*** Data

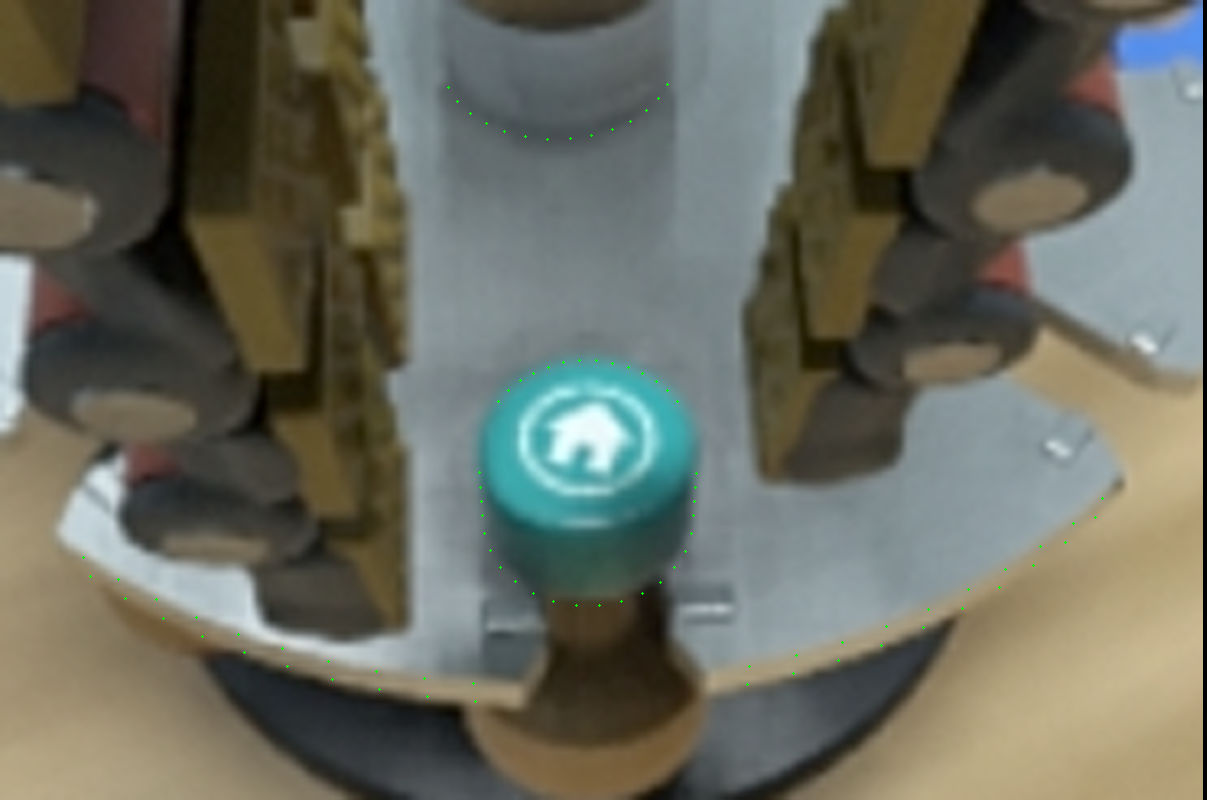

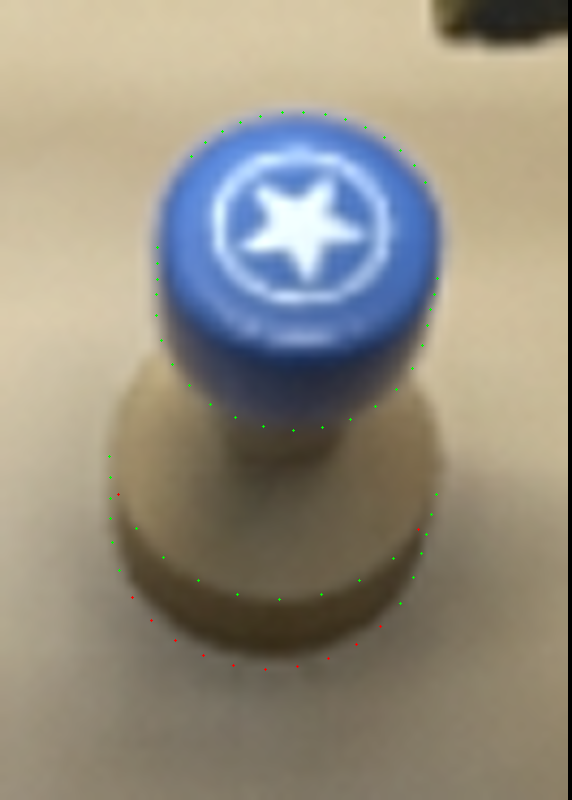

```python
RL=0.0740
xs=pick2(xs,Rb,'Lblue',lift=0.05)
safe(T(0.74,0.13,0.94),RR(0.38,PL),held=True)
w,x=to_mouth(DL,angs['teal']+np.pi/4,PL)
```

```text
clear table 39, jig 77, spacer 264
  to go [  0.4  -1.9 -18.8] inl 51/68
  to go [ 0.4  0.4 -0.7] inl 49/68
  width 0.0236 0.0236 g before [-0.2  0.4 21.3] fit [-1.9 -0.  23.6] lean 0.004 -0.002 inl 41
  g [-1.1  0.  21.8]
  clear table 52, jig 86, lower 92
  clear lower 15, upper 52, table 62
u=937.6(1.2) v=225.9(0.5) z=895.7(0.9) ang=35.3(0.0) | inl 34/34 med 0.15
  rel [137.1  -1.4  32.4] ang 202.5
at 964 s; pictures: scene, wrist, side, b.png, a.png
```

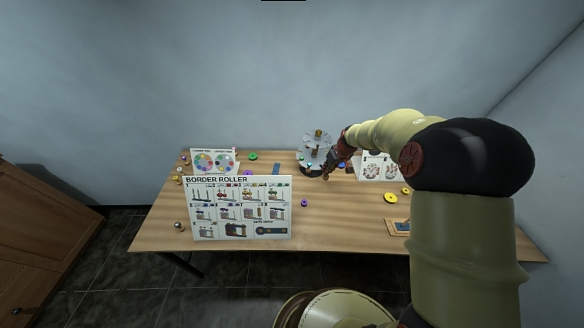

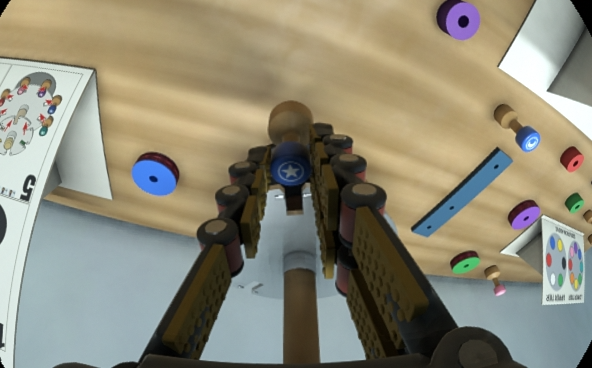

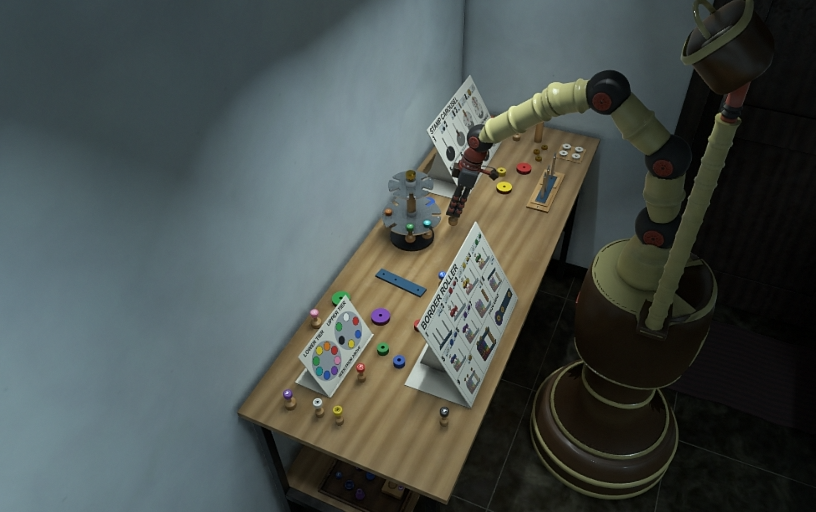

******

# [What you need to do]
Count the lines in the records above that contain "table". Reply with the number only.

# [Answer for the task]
3